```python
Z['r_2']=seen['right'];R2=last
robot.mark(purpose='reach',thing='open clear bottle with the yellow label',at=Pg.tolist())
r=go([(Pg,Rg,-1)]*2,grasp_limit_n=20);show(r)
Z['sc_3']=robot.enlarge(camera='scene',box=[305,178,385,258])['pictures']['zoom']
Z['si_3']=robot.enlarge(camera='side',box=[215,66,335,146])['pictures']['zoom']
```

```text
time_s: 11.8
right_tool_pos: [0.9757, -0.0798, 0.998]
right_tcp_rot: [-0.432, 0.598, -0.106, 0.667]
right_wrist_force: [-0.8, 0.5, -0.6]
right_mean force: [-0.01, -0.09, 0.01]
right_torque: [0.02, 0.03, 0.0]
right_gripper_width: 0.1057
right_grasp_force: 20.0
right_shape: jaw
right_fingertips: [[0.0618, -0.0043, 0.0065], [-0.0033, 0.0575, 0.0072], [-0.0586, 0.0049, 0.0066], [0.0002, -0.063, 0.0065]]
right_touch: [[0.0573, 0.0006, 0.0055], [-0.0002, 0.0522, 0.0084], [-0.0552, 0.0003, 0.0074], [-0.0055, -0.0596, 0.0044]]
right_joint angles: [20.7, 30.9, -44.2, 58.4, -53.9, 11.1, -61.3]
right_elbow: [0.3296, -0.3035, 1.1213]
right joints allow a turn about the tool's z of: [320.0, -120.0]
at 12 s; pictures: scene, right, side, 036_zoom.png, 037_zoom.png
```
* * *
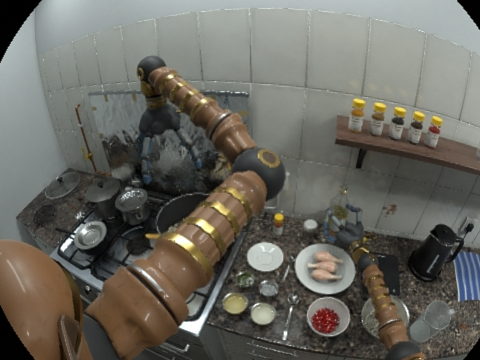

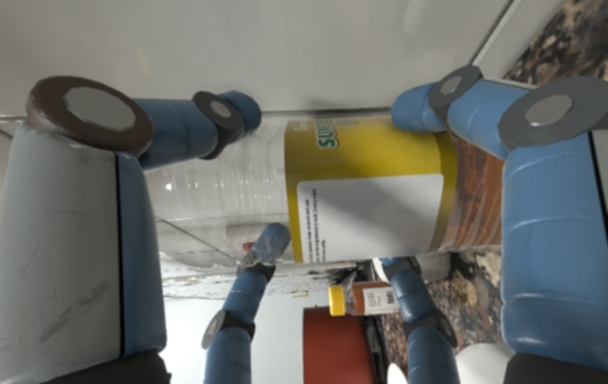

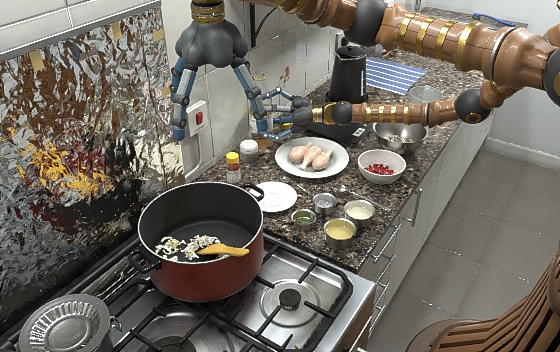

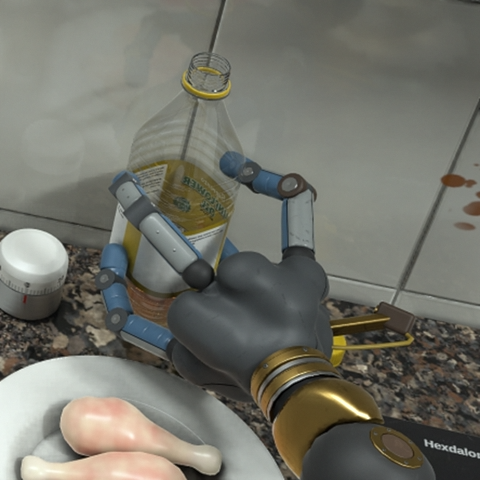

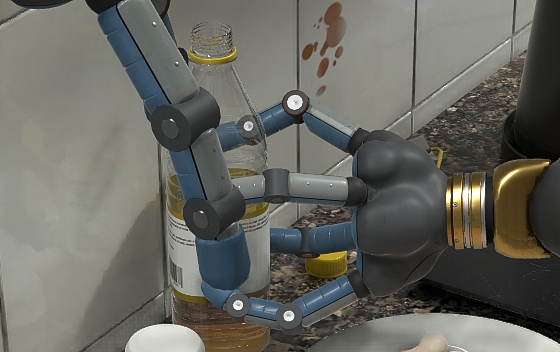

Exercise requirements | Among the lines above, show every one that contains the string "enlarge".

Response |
Z['sc_3']=robot.enlarge(camera='scene',box=[305,178,385,258])['pictures']['zoom']
Z['si_3']=robot.enlarge(camera='side',box=[215,66,335,146])['pictures']['zoom']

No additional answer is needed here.